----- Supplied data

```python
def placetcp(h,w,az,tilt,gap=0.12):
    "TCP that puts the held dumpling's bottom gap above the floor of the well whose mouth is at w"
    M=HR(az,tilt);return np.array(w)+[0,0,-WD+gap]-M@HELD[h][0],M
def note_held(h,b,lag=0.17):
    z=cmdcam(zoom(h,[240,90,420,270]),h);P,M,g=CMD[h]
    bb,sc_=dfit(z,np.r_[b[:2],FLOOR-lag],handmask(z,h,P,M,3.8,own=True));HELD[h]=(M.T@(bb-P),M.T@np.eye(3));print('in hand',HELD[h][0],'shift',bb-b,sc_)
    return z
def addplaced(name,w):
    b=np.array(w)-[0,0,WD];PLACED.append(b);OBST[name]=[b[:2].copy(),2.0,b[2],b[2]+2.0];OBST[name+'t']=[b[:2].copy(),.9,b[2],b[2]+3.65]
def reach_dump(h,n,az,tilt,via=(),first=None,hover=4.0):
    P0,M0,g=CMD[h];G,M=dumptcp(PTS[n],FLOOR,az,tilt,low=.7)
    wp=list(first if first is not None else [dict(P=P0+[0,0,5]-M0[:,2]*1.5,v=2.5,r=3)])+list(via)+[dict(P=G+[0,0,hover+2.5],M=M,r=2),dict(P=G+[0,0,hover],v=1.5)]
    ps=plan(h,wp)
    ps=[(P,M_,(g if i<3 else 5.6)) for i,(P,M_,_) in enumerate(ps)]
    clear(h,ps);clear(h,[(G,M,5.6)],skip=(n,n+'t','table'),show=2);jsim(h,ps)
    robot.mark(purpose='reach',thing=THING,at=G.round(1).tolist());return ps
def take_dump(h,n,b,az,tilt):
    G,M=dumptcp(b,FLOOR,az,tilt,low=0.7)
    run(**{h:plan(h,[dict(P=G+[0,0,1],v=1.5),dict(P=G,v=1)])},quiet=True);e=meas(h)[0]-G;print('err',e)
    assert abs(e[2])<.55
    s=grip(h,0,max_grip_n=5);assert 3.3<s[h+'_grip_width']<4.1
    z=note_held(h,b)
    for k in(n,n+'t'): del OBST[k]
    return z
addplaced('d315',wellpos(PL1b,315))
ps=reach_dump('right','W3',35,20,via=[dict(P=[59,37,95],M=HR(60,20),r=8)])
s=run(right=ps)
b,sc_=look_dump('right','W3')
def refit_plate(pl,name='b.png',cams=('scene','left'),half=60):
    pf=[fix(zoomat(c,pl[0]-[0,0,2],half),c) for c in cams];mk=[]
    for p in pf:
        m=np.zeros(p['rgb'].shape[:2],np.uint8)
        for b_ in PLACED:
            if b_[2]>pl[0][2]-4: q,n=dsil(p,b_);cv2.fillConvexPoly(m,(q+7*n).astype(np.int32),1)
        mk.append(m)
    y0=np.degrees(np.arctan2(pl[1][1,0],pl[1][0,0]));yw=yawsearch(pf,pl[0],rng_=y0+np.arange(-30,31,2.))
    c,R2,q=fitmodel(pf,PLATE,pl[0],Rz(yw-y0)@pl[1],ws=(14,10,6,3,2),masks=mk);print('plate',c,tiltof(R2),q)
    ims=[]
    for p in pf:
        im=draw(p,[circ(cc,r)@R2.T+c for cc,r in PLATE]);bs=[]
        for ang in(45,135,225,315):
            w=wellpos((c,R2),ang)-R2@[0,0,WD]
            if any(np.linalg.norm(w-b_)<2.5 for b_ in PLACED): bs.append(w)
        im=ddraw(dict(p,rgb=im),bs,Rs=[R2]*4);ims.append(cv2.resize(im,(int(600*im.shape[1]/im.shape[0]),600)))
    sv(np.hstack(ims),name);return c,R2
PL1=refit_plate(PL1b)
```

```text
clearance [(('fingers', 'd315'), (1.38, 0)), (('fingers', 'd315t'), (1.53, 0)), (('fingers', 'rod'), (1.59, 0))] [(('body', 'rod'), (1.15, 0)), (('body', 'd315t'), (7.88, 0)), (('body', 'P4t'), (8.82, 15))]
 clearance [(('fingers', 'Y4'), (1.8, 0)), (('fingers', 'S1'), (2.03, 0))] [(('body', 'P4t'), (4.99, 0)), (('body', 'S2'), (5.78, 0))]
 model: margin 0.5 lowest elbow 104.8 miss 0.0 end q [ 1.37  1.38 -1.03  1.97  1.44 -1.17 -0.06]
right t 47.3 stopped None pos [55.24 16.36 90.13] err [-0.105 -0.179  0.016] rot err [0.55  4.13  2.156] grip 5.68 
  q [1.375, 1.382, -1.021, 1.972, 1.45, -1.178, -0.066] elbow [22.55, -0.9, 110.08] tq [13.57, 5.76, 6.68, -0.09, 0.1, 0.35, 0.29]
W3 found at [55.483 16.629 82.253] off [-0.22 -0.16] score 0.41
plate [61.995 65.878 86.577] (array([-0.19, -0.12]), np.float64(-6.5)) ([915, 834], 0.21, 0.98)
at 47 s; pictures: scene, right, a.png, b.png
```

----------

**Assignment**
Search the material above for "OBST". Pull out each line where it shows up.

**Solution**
    b=np.array(w)-[0,0,WD];PLACED.append(b);OBST[name]=[b[:2].copy(),2.0,b[2],b[2]+2.0];OBST[name+'t']=[b[:2].copy(),.9,b[2],b[2]+3.65]
    for k in(n,n+'t'): del OBST[k]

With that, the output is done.